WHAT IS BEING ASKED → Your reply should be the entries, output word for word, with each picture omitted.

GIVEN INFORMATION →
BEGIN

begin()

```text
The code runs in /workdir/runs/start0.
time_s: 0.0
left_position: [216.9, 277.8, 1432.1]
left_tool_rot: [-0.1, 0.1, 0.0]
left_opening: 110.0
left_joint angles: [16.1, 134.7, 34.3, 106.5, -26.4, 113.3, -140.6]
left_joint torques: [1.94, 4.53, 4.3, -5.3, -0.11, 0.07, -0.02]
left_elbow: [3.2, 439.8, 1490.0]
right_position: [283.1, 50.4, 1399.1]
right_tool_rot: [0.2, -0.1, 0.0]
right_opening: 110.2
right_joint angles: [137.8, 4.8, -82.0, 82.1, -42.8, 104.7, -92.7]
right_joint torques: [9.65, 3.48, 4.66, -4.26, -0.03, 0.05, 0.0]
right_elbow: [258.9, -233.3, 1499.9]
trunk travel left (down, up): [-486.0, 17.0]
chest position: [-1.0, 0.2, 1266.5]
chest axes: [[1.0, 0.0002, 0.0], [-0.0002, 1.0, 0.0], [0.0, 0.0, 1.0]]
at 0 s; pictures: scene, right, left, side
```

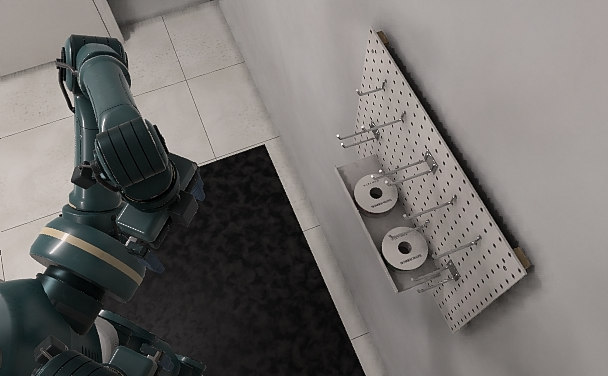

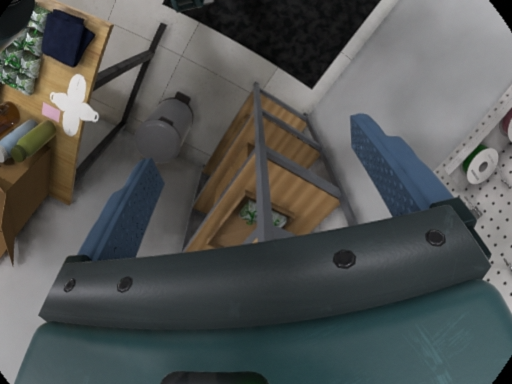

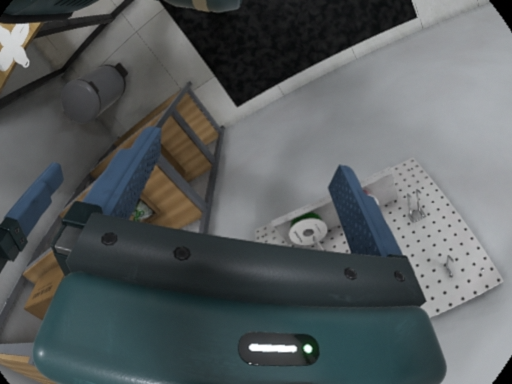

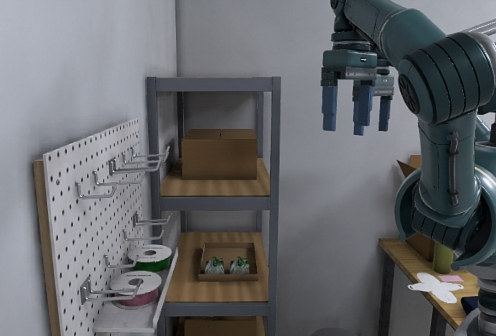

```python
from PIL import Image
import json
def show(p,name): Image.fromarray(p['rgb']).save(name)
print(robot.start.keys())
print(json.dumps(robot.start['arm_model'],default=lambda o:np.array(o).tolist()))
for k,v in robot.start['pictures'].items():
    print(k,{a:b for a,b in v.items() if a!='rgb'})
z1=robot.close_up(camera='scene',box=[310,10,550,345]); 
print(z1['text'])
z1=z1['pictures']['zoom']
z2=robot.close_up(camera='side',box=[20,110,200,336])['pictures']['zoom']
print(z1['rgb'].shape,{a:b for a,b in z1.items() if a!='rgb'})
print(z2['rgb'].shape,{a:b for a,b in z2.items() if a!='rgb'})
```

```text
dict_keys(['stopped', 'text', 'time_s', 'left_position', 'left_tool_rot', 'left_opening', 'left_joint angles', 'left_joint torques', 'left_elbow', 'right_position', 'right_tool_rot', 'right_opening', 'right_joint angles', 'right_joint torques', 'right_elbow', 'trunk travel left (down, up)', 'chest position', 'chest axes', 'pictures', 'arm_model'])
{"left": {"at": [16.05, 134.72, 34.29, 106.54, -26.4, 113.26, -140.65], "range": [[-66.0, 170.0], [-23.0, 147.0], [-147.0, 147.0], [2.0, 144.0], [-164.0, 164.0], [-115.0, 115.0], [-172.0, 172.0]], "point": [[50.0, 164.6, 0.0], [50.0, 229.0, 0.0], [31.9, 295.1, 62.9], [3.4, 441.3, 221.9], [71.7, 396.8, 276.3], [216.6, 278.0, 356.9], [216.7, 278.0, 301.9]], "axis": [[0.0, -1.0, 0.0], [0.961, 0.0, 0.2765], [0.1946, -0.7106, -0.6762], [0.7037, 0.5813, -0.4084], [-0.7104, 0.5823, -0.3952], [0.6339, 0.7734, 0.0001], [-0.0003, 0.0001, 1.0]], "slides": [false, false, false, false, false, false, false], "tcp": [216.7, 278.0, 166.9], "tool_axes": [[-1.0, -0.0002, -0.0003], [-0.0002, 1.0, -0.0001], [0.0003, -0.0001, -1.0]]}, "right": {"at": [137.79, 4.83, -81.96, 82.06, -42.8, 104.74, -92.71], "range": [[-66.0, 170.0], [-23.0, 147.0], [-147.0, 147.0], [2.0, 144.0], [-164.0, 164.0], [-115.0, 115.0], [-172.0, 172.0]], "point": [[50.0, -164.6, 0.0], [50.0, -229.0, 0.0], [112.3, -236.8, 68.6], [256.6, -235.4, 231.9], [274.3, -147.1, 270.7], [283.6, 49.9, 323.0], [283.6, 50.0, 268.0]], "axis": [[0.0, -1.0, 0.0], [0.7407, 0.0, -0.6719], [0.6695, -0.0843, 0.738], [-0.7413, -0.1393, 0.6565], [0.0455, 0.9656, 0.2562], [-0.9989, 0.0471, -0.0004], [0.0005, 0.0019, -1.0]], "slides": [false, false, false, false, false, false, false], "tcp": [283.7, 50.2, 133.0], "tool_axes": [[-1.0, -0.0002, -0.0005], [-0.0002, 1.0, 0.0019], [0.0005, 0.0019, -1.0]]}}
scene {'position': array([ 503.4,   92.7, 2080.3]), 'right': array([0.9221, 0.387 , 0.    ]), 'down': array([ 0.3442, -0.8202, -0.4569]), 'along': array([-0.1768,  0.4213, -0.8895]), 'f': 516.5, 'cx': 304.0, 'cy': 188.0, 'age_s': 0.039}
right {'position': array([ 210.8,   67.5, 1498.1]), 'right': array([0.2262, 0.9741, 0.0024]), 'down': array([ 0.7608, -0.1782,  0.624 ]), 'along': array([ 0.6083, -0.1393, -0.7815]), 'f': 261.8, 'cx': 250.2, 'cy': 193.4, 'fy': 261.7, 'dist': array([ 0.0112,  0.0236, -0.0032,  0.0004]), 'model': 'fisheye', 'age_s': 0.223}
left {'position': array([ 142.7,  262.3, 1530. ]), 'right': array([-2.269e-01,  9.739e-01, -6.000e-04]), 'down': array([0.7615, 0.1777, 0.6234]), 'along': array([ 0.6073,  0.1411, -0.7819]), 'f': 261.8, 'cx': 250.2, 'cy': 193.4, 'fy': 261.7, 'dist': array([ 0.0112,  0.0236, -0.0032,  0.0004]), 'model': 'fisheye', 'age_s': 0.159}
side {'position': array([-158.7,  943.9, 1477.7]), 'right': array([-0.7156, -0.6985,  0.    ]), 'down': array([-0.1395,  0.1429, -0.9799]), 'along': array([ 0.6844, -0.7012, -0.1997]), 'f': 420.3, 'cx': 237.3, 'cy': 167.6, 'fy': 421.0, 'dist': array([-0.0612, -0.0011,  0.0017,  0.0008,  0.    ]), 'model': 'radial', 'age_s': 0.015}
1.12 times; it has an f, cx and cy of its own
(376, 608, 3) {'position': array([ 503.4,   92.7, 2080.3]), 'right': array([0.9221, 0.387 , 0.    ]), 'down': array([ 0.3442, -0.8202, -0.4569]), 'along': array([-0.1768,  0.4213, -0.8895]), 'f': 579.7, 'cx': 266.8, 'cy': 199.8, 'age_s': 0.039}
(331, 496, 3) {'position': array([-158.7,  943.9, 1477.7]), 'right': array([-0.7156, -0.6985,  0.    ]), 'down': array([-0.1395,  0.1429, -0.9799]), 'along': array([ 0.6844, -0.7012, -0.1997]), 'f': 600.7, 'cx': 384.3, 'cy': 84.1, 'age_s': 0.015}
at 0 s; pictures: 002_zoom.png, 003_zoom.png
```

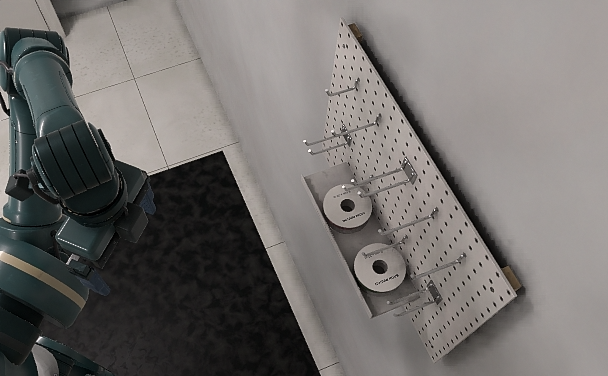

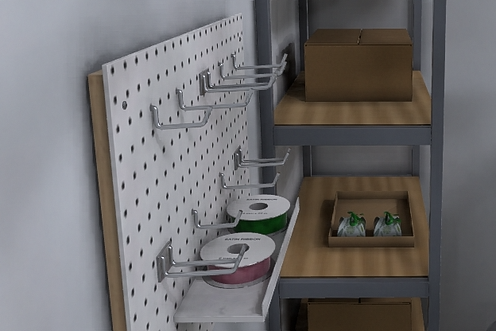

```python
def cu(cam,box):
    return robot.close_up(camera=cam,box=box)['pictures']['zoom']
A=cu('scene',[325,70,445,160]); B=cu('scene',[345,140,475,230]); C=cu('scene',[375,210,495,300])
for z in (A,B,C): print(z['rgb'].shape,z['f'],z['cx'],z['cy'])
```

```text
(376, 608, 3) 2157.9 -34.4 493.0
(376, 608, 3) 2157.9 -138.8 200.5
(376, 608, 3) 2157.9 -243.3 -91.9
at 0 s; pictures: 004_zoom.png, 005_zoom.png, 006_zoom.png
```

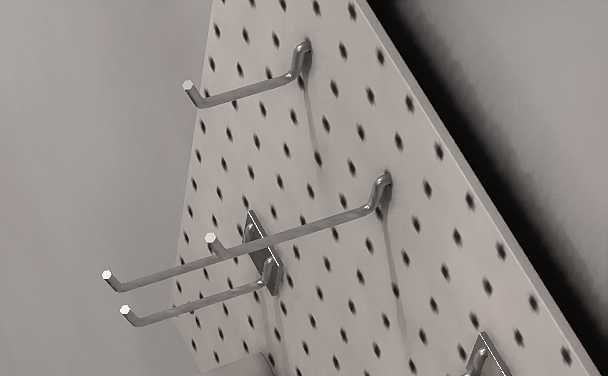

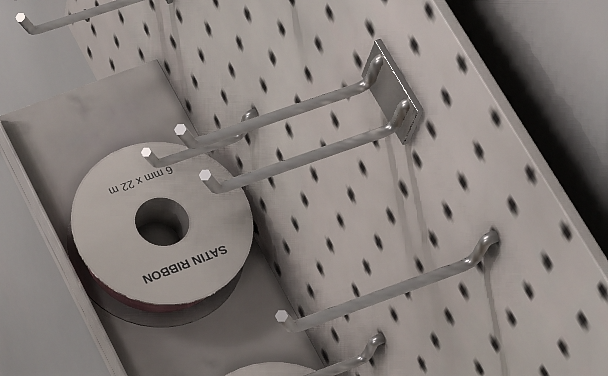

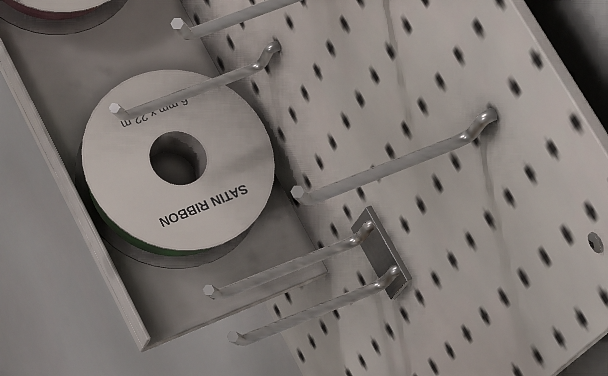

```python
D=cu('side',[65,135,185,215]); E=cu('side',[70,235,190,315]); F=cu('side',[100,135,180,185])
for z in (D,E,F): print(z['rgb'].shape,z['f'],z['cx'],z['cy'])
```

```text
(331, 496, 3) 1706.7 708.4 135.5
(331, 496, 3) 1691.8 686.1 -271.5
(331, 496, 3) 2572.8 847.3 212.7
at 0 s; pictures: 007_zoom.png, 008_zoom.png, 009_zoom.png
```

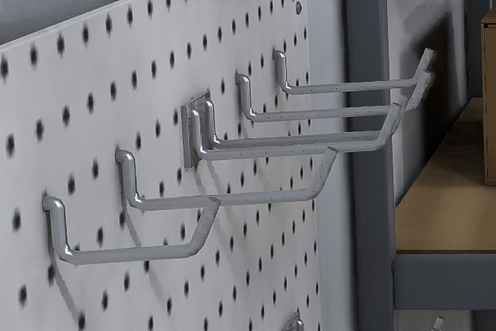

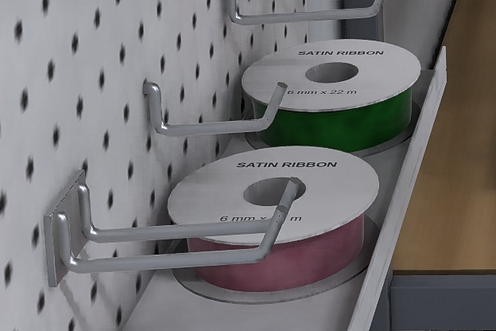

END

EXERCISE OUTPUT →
begin()

```text
The code runs in /workdir/runs/start0.
time_s: 0.0
left_position: [216.9, 277.8, 1432.1]
left_tool_rot: [-0.1, 0.1, 0.0]
left_opening: 110.0
left_joint angles: [16.1, 134.7, 34.3, 106.5, -26.4, 113.3, -140.6]
left_joint torques: [1.94, 4.53, 4.3, -5.3, -0.11, 0.07, -0.02]
left_elbow: [3.2, 439.8, 1490.0]
right_position: [283.1, 50.4, 1399.1]
right_tool_rot: [0.2, -0.1, 0.0]
right_opening: 110.2
right_joint angles: [137.8, 4.8, -82.0, 82.1, -42.8, 104.7, -92.7]
right_joint torques: [9.65, 3.48, 4.66, -4.26, -0.03, 0.05, 0.0]
right_elbow: [258.9, -233.3, 1499.9]
trunk travel left (down, up): [-486.0, 17.0]
chest position: [-1.0, 0.2, 1266.5]
chest axes: [[1.0, 0.0002, 0.0], [-0.0002, 1.0, 0.0], [0.0, 0.0, 1.0]]
at 0 s; pictures: scene, right, left, side
```





```python
from PIL import Image
import json
def show(p,name): Image.fromarray(p['rgb']).save(name)
print(robot.start.keys())
print(json.dumps(robot.start['arm_model'],default=lambda o:np.array(o).tolist()))
for k,v in robot.start['pictures'].items():
    print(k,{a:b for a,b in v.items() if a!='rgb'})
z1=robot.close_up(camera='scene',box=[310,10,550,345]); 
print(z1['text'])
z1=z1['pictures']['zoom']
z2=robot.close_up(camera='side',box=[20,110,200,336])['pictures']['zoom']
print(z1['rgb'].shape,{a:b for a,b in z1.items() if a!='rgb'})
print(z2['rgb'].shape,{a:b for a,b in z2.items() if a!='rgb'})
```

```text
dict_keys(['stopped', 'text', 'time_s', 'left_position', 'left_tool_rot', 'left_opening', 'left_joint angles', 'left_joint torques', 'left_elbow', 'right_position', 'right_tool_rot', 'right_opening', 'right_joint angles', 'right_joint torques', 'right_elbow', 'trunk travel left (down, up)', 'chest position', 'chest axes', 'pictures', 'arm_model'])
{"left": {"at": [16.05, 134.72, 34.29, 106.54, -26.4, 113.26, -140.65], "range": [[-66.0, 170.0], [-23.0, 147.0], [-147.0, 147.0], [2.0, 144.0], [-164.0, 164.0], [-115.0, 115.0], [-172.0, 172.0]], "point": [[50.0, 164.6, 0.0], [50.0, 229.0, 0.0], [31.9, 295.1, 62.9], [3.4, 441.3, 221.9], [71.7, 396.8, 276.3], [216.6, 278.0, 356.9], [216.7, 278.0, 301.9]], "axis": [[0.0, -1.0, 0.0], [0.961, 0.0, 0.2765], [0.1946, -0.7106, -0.6762], [0.7037, 0.5813, -0.4084], [-0.7104, 0.5823, -0.3952], [0.6339, 0.7734, 0.0001], [-0.0003, 0.0001, 1.0]], "slides": [false, false, false, false, false, false, false], "tcp": [216.7, 278.0, 166.9], "tool_axes": [[-1.0, -0.0002, -0.0003], [-0.0002, 1.0, -0.0001], [0.0003, -0.0001, -1.0]]}, "right": {"at": [137.79, 4.83, -81.96, 82.06, -42.8, 104.74, -92.71], "range": [[-66.0, 170.0], [-23.0, 147.0], [-147.0, 147.0], [2.0, 144.0], [-164.0, 164.0], [-115.0, 115.0], [-172.0, 172.0]], "point": [[50.0, -164.6, 0.0], [50.0, -229.0, 0.0], [112.3, -236.8, 68.6], [256.6, -235.4, 231.9], [274.3, -147.1, 270.7], [283.6, 49.9, 323.0], [283.6, 50.0, 268.0]], "axis": [[0.0, -1.0, 0.0], [0.7407, 0.0, -0.6719], [0.6695, -0.0843, 0.738], [-0.7413, -0.1393, 0.6565], [0.0455, 0.9656, 0.2562], [-0.9989, 0.0471, -0.0004], [0.0005, 0.0019, -1.0]], "slides": [false, false, false, false, false, false, false], "tcp": [283.7, 50.2, 133.0], "tool_axes": [[-1.0, -0.0002, -0.0005], [-0.0002, 1.0, 0.0019], [0.0005, 0.0019, -1.0]]}}
scene {'position': array([ 503.4,   92.7, 2080.3]), 'right': array([0.9221, 0.387 , 0.    ]), 'down': array([ 0.3442, -0.8202, -0.4569]), 'along': array([-0.1768,  0.4213, -0.8895]), 'f': 516.5, 'cx': 304.0, 'cy': 188.0, 'age_s': 0.039}
right {'position': array([ 210.8,   67.5, 1498.1]), 'right': array([0.2262, 0.9741, 0.0024]), 'down': array([ 0.7608, -0.1782,  0.624 ]), 'along': array([ 0.6083, -0.1393, -0.7815]), 'f': 261.8, 'cx': 250.2, 'cy': 193.4, 'fy': 261.7, 'dist': array([ 0.0112,  0.0236, -0.0032,  0.0004]), 'model': 'fisheye', 'age_s': 0.223}
left {'position': array([ 142.7,  262.3, 1530. ]), 'right': array([-2.269e-01,  9.739e-01, -6.000e-04]), 'down': array([0.7615, 0.1777, 0.6234]), 'along': array([ 0.6073,  0.1411, -0.7819]), 'f': 261.8, 'cx': 250.2, 'cy': 193.4, 'fy': 261.7, 'dist': array([ 0.0112,  0.0236, -0.0032,  0.0004]), 'model': 'fisheye', 'age_s': 0.159}
side {'position': array([-158.7,  943.9, 1477.7]), 'right': array([-0.7156, -0.6985,  0.    ]), 'down': array([-0.1395,  0.1429, -0.9799]), 'along': array([ 0.6844, -0.7012, -0.1997]), 'f': 420.3, 'cx': 237.3, 'cy': 167.6, 'fy': 421.0, 'dist': array([-0.0612, -0.0011,  0.0017,  0.0008,  0.    ]), 'model': 'radial', 'age_s': 0.015}
1.12 times; it has an f, cx and cy of its own
(376, 608, 3) {'position': array([ 503.4,   92.7, 2080.3]), 'right': array([0.9221, 0.387 , 0.    ]), 'down': array([ 0.3442, -0.8202, -0.4569]), 'along': array([-0.1768,  0.4213, -0.8895]), 'f': 579.7, 'cx': 266.8, 'cy': 199.8, 'age_s': 0.039}
(331, 496, 3) {'position': array([-158.7,  943.9, 1477.7]), 'right': array([-0.7156, -0.6985,  0.    ]), 'down': array([-0.1395,  0.1429, -0.9799]), 'along': array([ 0.6844, -0.7012, -0.1997]), 'f': 600.7, 'cx': 384.3, 'cy': 84.1, 'age_s': 0.015}
at 0 s; pictures: 002_zoom.png, 003_zoom.png
```



```python
def cu(cam,box):
    return robot.close_up(camera=cam,box=box)['pictures']['zoom']
A=cu('scene',[325,70,445,160]); B=cu('scene',[345,140,475,230]); C=cu('scene',[375,210,495,300])
for z in (A,B,C): print(z['rgb'].shape,z['f'],z['cx'],z['cy'])
```

```text
(376, 608, 3) 2157.9 -34.4 493.0
(376, 608, 3) 2157.9 -138.8 200.5
(376, 608, 3) 2157.9 -243.3 -91.9
at 0 s; pictures: 004_zoom.png, 005_zoom.png, 006_zoom.png
```




```python
D=cu('side',[65,135,185,215]); E=cu('side',[70,235,190,315]); F=cu('side',[100,135,180,185])
for z in (D,E,F): print(z['rgb'].shape,z['f'],z['cx'],z['cy'])
```

```text
(331, 496, 3) 1706.7 708.4 135.5
(331, 496, 3) 1691.8 686.1 -271.5
(331, 496, 3) 2572.8 847.3 212.7
at 0 s; pictures: 007_zoom.png, 008_zoom.png, 009_zoom.png
```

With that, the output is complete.